I once pushed myself so hard that I collapsed and almost didn’t get up again.
But instead, I got sick, very sick. Sick enough to spend the majority of three years in bed. Sick enough that I and no one else knew how to get me better.
In the first few years of my experience with this illness, I went to dozens of doctors, naturopaths, shamans, healers, energy workers and, really, anyone who I thought might be able to help me regain my health.
The sickness I had, had started with a stomach infection I contracted in Mexico. This infection caused my body to develop two long-term conditions: chronic fatigue and fibromyalgia.
Many doctors and specialists told me that there wasn’t a cure for what I had. They said I would have to learn to live with the chronic, radiating pain and the exhaustion that kept me in bed most days.
I was told this at the age of 29.
Because I have never been one to adhere to given labels, receiving a diagnosis like this was not an option.
After the doctors gave up trying to help me, I realized it was up to me to figure out how to help myself. I embarked on a daily, hourly and minute-by-minute inner and outer journey to discover what it would take to heal myself.
This was the most serious souls searching I had ever done.
One of the things I discovered was that something was missing from my life. I was missing some force and power. Because of this, I was never replenishing.
I was pushing but I was never allowing myself to receive.
Through detective work into my own psyche, I learned that in order to receive, I had to be soft and open enough to allow others and the world to support me. Receiving was about accepting nourishment and creating of something new. It was about the nature of the feminine.
I was not comfortable with being this way at all.
I had been running hard, pushing fast and striving into the future when I got sick. In living this forward motion, I had been turning away from a natural power that I didn’t understand. I thought I needed to grab strength outside of myself and couldn’t imagine that power could actually be created within.
When I looked at our world I saw that I was not the only one who was missing this natural power—it was absent from the scriptures of our culture too.
The feminine was missing and she was calling.
I realized that I had been ignoring one half of myself completely. Growing up in North America, I had cultivated my masculine side. It was the focus of how I was taught to get things done.
“Push through it. Strive for it. Work hard.”
How could I be well, with only one piece of my whole?
We learned to conceal the feminine long ago, because her strength had begun to frighten us.
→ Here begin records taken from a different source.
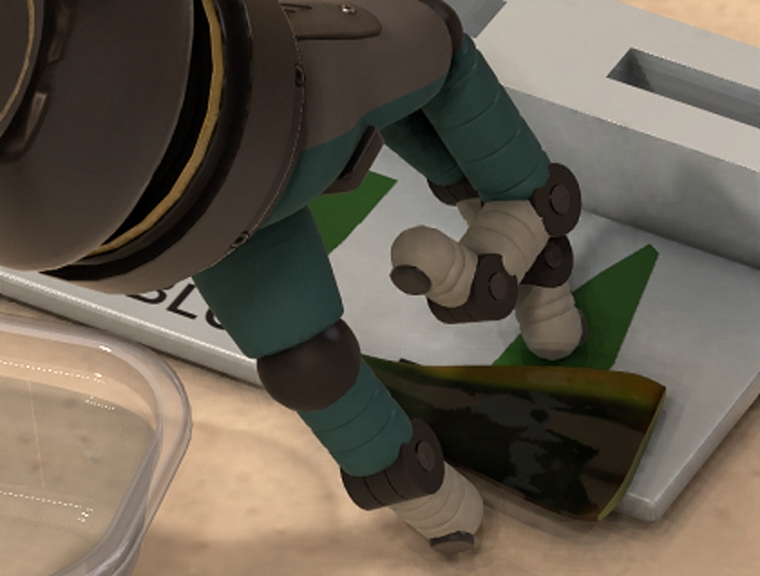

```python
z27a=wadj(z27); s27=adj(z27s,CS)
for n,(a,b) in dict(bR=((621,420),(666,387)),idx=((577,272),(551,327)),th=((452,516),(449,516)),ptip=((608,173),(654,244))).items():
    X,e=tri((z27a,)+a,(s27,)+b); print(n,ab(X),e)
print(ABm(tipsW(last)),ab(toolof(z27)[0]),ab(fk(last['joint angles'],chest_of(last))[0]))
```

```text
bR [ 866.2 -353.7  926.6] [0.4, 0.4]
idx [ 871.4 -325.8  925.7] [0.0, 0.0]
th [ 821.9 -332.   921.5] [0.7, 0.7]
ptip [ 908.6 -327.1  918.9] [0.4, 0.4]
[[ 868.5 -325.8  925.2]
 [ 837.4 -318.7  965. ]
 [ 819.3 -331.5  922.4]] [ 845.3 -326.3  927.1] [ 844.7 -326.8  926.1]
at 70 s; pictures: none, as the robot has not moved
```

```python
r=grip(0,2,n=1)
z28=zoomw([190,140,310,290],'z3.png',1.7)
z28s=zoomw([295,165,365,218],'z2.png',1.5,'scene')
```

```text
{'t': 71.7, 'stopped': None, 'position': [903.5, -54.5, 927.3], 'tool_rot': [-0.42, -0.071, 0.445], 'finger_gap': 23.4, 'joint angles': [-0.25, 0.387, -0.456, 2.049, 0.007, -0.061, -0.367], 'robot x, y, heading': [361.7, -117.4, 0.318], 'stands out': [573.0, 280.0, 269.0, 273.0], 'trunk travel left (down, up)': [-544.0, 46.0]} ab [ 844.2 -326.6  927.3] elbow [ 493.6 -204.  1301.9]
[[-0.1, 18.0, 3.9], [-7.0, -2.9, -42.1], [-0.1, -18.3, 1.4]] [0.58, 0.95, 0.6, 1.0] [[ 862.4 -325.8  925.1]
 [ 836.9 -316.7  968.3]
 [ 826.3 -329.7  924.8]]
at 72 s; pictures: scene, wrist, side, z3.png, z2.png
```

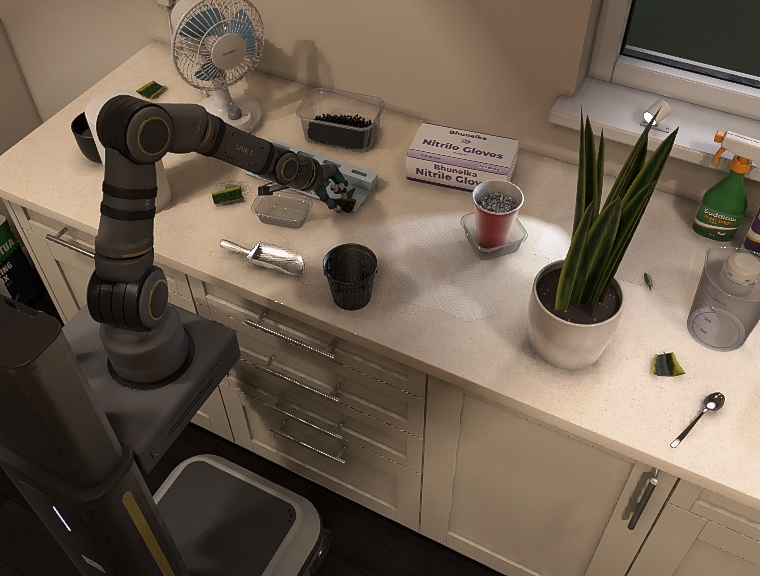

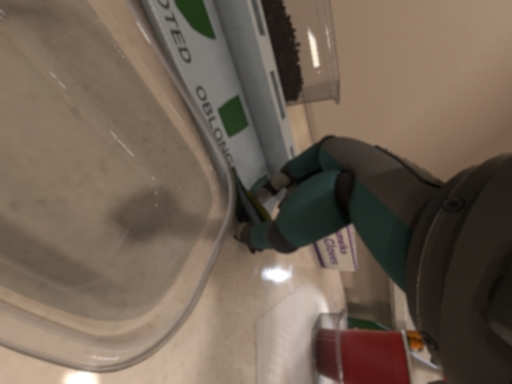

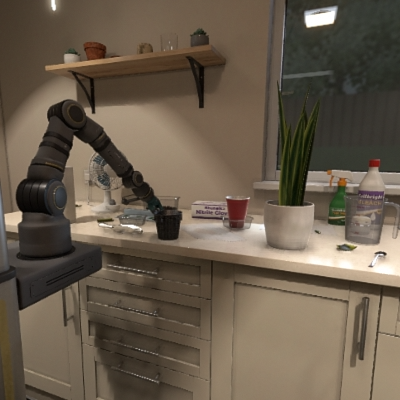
It threatened people so much that we had started to turn on our goddesses, lovers, sisters, mothers and healers with violence and in fear.
The feminine was hidden from the world at that time, for good reason.
I decided to begin reveling the goddess to myself again—she’d become, over the centuries one of our societies biggest secrets.
So, I tried to embrace what I knew of the feminine—to be honest, it was hard to recall.
I tried to become softer and more receptive and allow things to support me. In this moment I noticed the chair I was sitting in was propping me up and that the house I was inside was sheltering me.
I tried to be less of an individual and more a part of the collective, because this was a part of the feminine way. I began thinking of my interactions with people and the world as collaborations rather than something I needed to lead.
I started wearing red lipstick and more dresses.
As I made these changes, something happened in me. I uncovered a flame in my core that began to grow. As I received more than I pushed away, I felt a solidness that I hadn’t known before.
A certainty was coming from my softening and my health got a little better too.
But it wasn’t magic. It was a lot of hard work to completely change the way I moved in the world. I knew, that it was only a beginning.
I discovered the feminine in my longing for creation. So I created as much as I could, whenever I could, with the energy that I had. This mostly meant writing, horizontally from my bed. It, nonetheless, fanned a new flame.
I also decided that the feminine is about intimacy, so I began touching my body, moving it and shaking it whenever possible, even though it still hurt like hell to do it.
I was relearning balance.
I was beginning to replenish.
We used to live the feminine in every cell of our bodies. We used to make temples, ceremonies and daily offerings to her greatness.
It was time to bring my feminine out of hiding. By scattering her to the wind, I had sacrificed my health and my wholeness.
I saw that the world had done this too.
So I started to pray:
“Let me be full. Let me be so full of the feminine that I are bursting. Then, let me become more full, even still. “
It was the tender and fierce light of creation that I needed to illuminate my sky.
I decided then, that I would let the feminine fill up my bucket, my heart and soul.
I wanted to get so full again that I was bursting.
I had to become what we had lost centuries ago. I had to become the medicine woman, the priestess, the healer, the lover, the dancer and the great creator.
This was how I would heal after the doctors had given up trying.
“Let me be bold. Let me be big and let us be so full that I am bursting.”
Whole and overflowing is what I wanted back.
And so the return of my feminine began. She had called because she was the one with the capacity to replenish me.
I have an inkling, she is the one with the capacity to replenish us all.